21 At the hearing on the motion to dismiss, NPI expressly conceded this. See Hearing Tr. 16 (App. 92).

22 Of course, to be cognizable under the Sherman Act, foreign conduct must produce some effect within the United States. But if it does, and if a conspiracy based abroad includes in-U.S. conduct undertaken in furtherance of it, conspiratorial acts undertaken outside of the United States may be reached "without resort to any theory of extraterritorial jurisdiction." Inco Bank, 845 F.2d at 920 n.4.

23 A criminal Sherman Act offense, the Supreme Court has explained, requires no allegation or proof of an overt act; the conspiracy itself violates the law. See Nash v. United States, 229 U.S. 373, 378 (1913).

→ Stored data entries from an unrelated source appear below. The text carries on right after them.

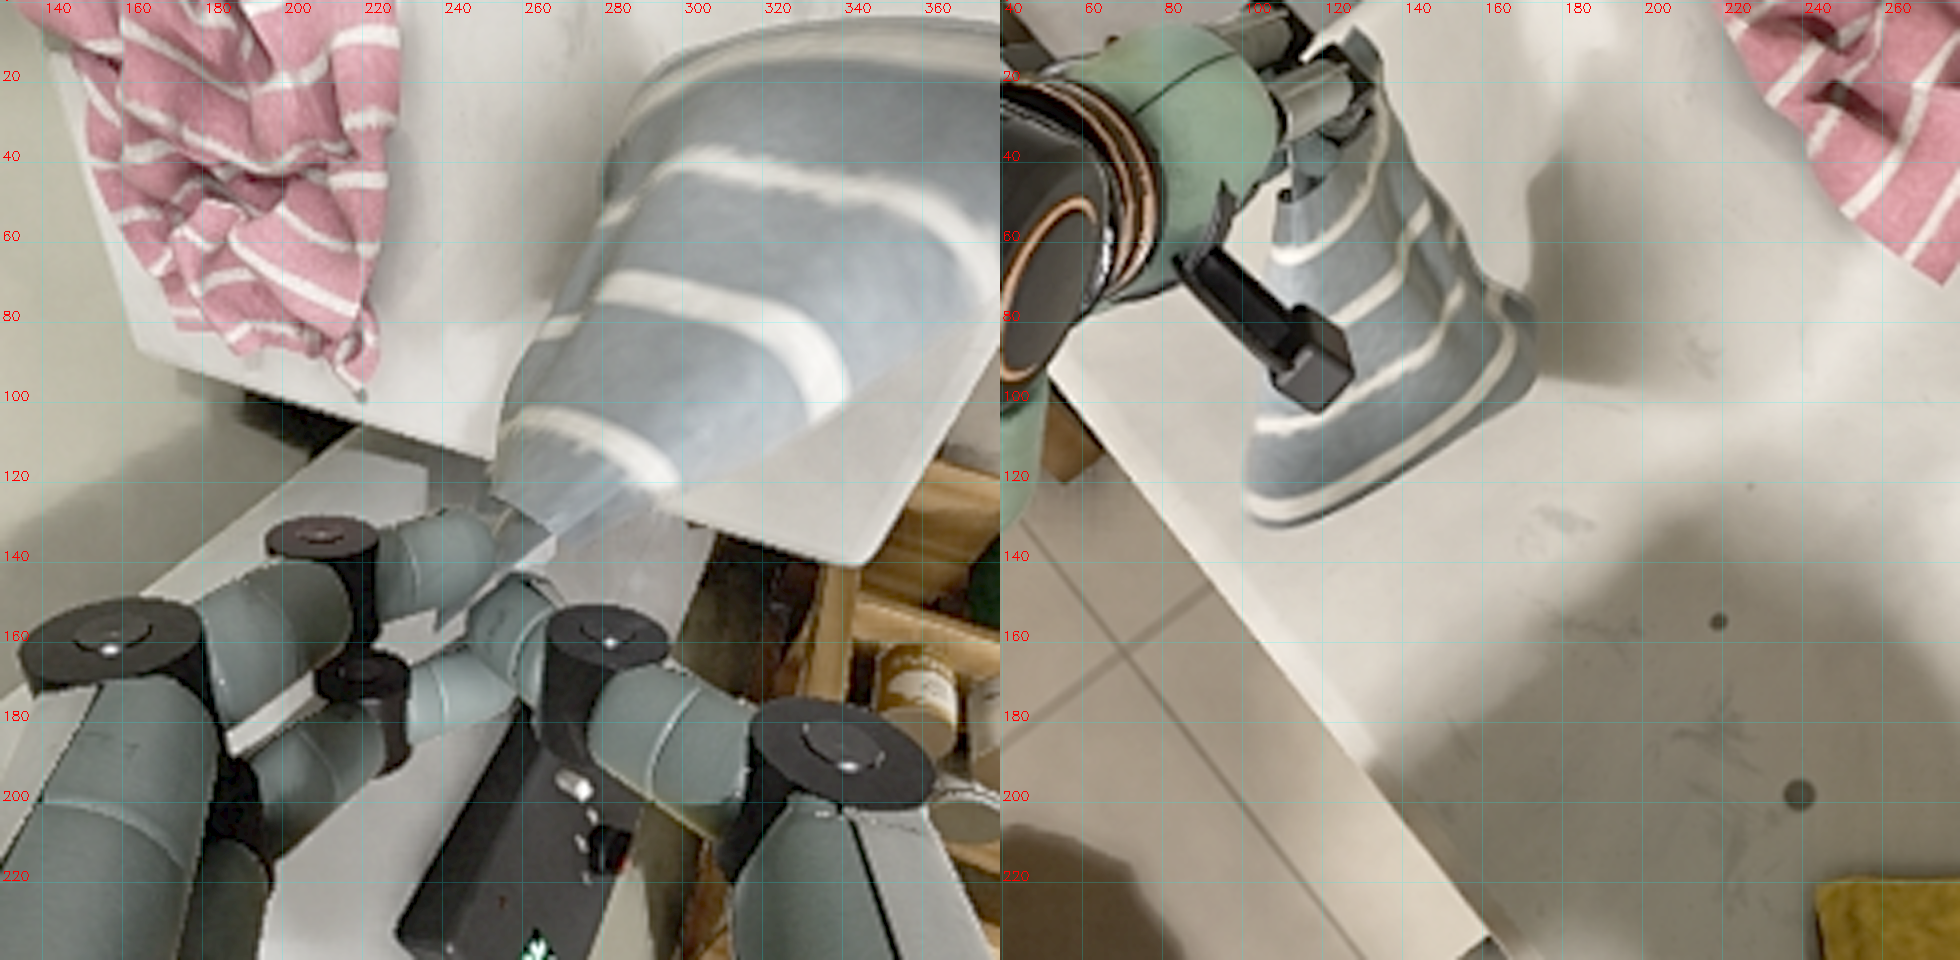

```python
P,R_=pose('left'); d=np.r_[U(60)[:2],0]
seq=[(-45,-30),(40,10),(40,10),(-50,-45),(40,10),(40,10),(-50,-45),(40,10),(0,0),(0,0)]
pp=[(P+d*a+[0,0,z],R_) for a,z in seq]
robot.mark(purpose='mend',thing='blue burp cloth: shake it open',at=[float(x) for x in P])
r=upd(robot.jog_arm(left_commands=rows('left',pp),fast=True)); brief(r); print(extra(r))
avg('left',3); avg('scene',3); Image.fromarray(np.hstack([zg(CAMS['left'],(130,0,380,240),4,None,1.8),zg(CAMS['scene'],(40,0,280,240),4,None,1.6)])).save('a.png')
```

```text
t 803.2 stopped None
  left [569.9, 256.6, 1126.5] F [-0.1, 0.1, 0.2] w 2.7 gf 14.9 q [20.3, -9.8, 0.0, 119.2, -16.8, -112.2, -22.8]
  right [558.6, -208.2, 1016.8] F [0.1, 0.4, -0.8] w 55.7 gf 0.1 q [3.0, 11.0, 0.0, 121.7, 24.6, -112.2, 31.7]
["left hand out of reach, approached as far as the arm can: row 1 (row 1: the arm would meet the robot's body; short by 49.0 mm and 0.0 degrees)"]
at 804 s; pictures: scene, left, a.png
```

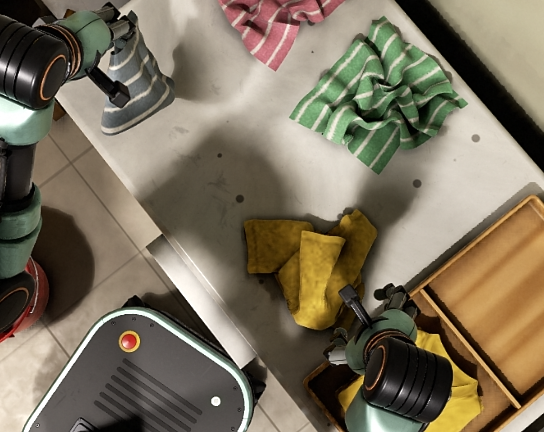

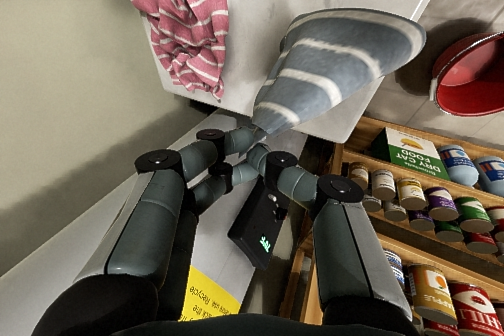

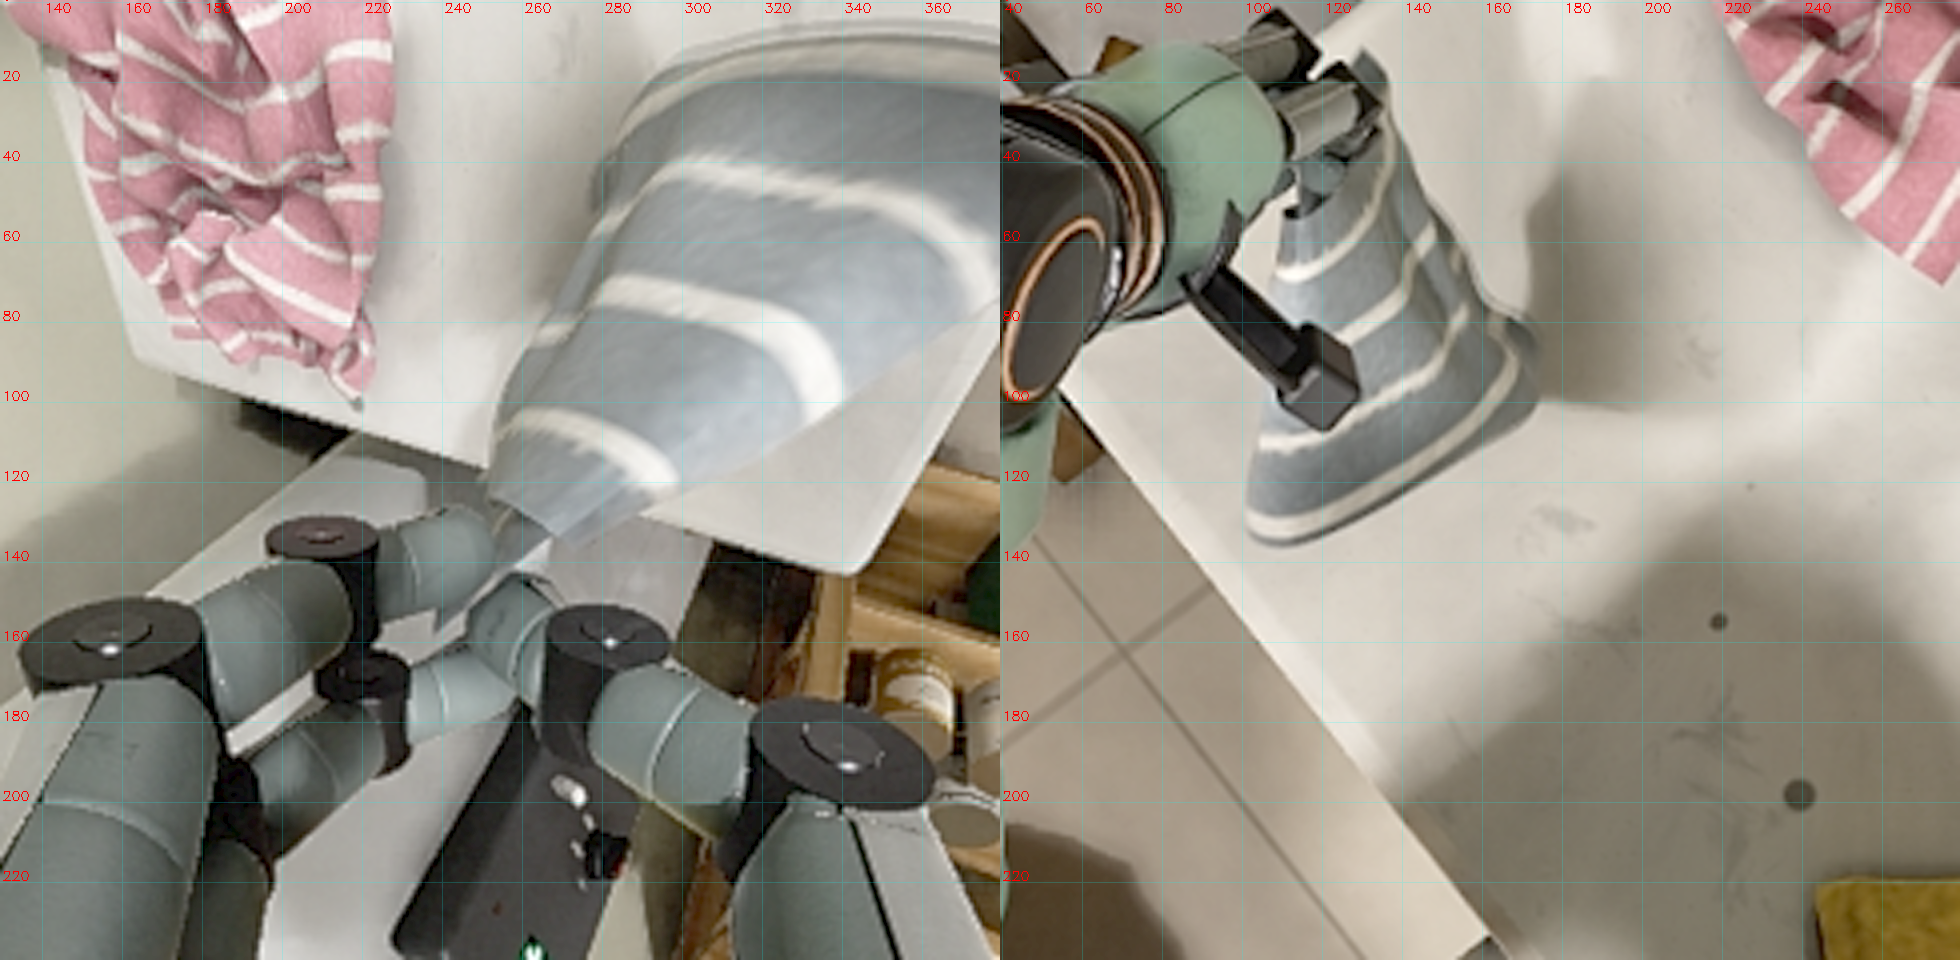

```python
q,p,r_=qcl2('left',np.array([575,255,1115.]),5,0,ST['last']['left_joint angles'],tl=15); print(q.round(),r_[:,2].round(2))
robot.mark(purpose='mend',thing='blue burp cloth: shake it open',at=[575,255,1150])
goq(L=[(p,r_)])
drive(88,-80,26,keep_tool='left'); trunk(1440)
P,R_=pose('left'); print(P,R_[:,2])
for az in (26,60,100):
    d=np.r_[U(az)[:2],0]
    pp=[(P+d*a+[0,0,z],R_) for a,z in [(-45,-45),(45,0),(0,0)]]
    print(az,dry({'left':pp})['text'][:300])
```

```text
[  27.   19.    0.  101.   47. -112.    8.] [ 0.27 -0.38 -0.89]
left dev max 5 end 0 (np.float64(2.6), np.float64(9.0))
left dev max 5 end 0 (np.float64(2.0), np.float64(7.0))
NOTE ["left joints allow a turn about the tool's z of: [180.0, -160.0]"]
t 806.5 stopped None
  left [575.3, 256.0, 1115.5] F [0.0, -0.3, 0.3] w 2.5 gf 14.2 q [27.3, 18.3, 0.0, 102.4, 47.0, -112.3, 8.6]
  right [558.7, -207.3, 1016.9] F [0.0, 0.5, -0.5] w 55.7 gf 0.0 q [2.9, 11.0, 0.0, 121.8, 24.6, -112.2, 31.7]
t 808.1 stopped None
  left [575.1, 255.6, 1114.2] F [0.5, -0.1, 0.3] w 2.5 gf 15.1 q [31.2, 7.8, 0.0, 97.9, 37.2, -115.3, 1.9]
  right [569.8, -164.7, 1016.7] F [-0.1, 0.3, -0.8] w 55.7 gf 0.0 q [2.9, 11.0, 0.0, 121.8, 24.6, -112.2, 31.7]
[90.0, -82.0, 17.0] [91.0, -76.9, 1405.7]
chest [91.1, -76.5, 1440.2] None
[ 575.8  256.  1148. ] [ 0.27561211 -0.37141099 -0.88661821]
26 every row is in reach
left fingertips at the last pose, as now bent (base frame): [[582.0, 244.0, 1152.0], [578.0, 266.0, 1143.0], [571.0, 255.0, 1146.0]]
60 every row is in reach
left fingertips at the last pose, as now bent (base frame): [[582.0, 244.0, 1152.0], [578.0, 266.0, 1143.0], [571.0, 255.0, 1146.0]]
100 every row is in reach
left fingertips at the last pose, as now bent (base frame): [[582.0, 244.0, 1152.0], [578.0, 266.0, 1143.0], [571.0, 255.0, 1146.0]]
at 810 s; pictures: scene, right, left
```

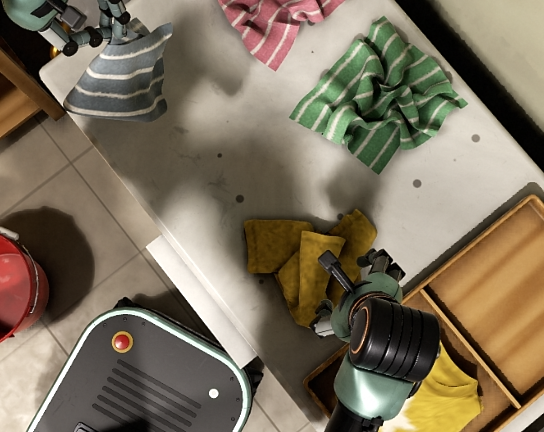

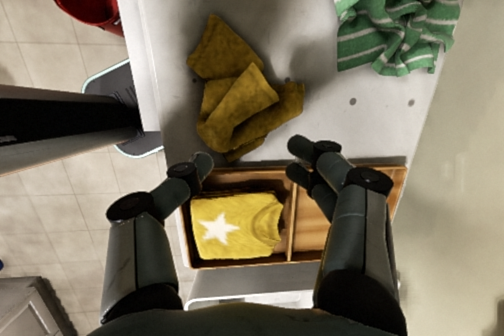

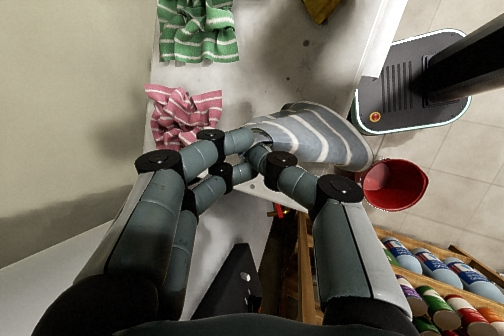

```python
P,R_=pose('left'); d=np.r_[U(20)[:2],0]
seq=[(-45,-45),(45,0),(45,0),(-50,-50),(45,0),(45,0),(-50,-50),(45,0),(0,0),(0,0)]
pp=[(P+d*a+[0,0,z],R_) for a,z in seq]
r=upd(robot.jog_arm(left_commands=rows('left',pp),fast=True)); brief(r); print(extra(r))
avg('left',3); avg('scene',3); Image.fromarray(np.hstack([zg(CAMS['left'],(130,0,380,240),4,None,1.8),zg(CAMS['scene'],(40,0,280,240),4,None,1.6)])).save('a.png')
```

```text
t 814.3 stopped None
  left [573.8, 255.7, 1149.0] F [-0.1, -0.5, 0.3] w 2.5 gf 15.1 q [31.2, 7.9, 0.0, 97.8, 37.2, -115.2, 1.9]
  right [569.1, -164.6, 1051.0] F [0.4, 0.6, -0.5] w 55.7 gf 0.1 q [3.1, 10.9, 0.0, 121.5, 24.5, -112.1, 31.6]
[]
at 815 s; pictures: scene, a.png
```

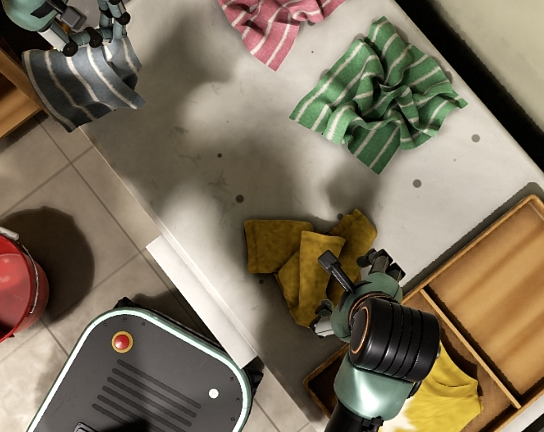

24 Resale price maintenance is an agreement between the seller of a good (typically a manufacturer) and the buyer (typically a dealer) that the buyer's resale of the item will be at a price set by the agreement. See, e.g., Business Elecs. Corp. v. Sharp Elecs. Corp., 485 U.S. 717, 726, 735 (1988); Monsanto Co. v. Spray-Rite Serv. Corp., 465 U.S. 752, 761 (1984).

25 The court implied that to prove in-U.S. conspiratorial conduct, the government must show that one of NPI's trading houses engaged in an overt act within the United States in furtherance of the conspiracy. See Op. at 14, 16-18 (Add. 15, 17-19). This is incorrect. Because the overt act of one conspirator taken in furtherance of a scheme may be attributed to other conspirators, see supra p.33, proof of such conspiratorial conduct by a trading house employed by any manufacturer involved in the scheme could suffice.